The Germans, by contrast, were saddled with Hitler whether they wanted him or not. (In fact the last time they expressed their opinion about him through suffrage, in 1932, Hitler was trounced by the ancient Junker Hindenburg, who was still coasting on the story of how he handled the Russians at Tannenberg in 1914.)
I’ve read quite a few histories chronicling the transition from the Weimar Republic to Nazi control and in none did I come across a reference to a ballot that read something like this: “For the office of fuehrer of the Third Reich. Please fill in only one box: 1) Adolf Hitler; 2) Execution.”
That would have been the real hanging chad.
The deplorable state of political discourse disappoints me in large part because this ought to be an inspiring episode in American history.
We have reached, it seems to me, one of those moments when two vastly different attitudes about our country’s direction are poised on a fulcrum, more or less equally balanced.
Yet I don’t believe the current debate, which is based largely on the question of how much money the government should take from us, and how it should spend that wealth, is so polarizing, when compared with, say, slavery and the civil rights movement, that tipping the balance to one side or the other must inevitably lead to a ghastly four-year war, or even violent clashes in the streets.

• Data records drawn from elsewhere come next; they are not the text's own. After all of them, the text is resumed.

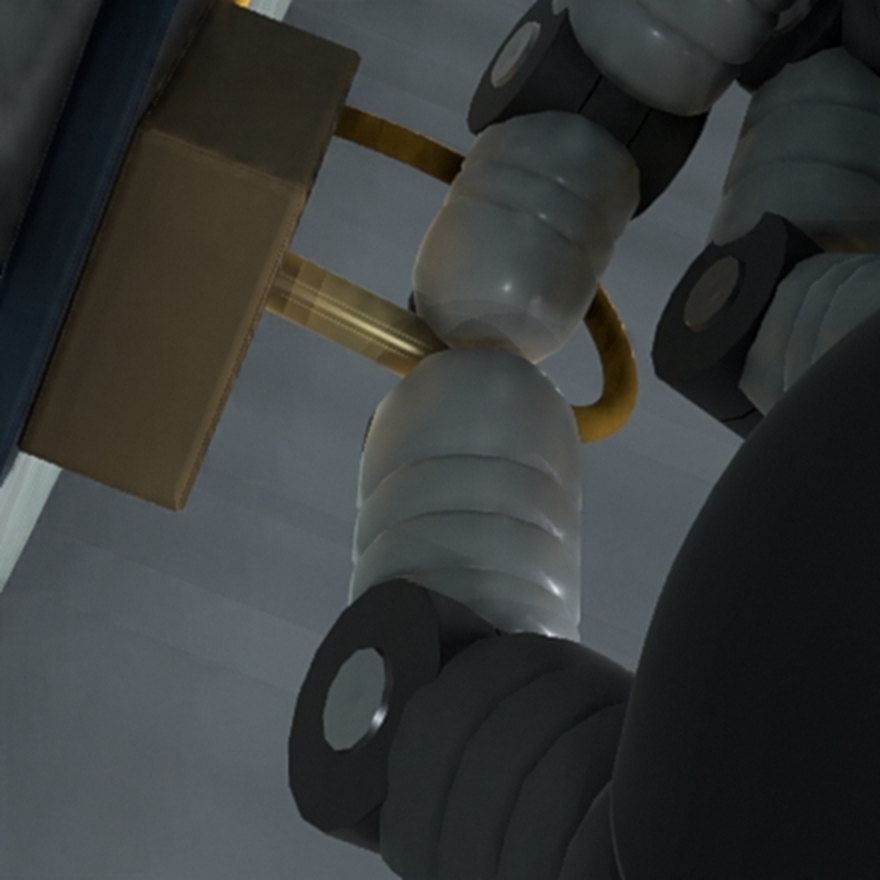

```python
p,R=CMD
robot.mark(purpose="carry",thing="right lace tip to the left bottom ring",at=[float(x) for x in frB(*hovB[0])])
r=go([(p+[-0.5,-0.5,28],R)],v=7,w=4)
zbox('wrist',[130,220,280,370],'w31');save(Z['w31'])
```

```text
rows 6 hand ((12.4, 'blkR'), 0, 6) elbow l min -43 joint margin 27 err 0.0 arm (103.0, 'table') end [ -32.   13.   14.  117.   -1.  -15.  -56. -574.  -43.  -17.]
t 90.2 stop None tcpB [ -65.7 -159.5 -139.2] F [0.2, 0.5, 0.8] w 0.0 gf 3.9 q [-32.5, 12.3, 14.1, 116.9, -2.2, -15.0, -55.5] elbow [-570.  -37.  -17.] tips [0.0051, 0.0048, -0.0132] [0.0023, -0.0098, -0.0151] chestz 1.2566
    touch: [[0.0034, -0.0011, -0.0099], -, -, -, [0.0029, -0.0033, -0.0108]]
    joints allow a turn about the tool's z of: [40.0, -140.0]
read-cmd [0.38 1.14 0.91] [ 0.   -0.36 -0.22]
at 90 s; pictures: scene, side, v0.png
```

There are, I think, cogent arguments to be made on both sides.
And some people are making them.
People who understand that it’s quite possible to lambaste a president’s policies but not actually wish the man ill. Who understand that lawmakers who believe health insurance is a right do not intend to send government agents to confiscate your guns and force you to trade your pickup truck for an electric car that has a solar panel where the sunroof’s supposed to go.
Yet I fear that the healthful benefits of vigorous intellectual exercise will continue to elude us, more often than not, so long as too many people reach instead for the easy but empty calories of baseless accusation and specious insinuation.
There’s nothing fortifying, anyway, about branding people as bigots who simply think a trillion dollars is a rather large sum, or about implying that politicians who believe the government should help its citizens also have an allegiance to the architects of genocides past.
All of which makes as much sense as hiring Manson to write your speeches.
Imagine what Beck or Olbermann or Maher could do with that.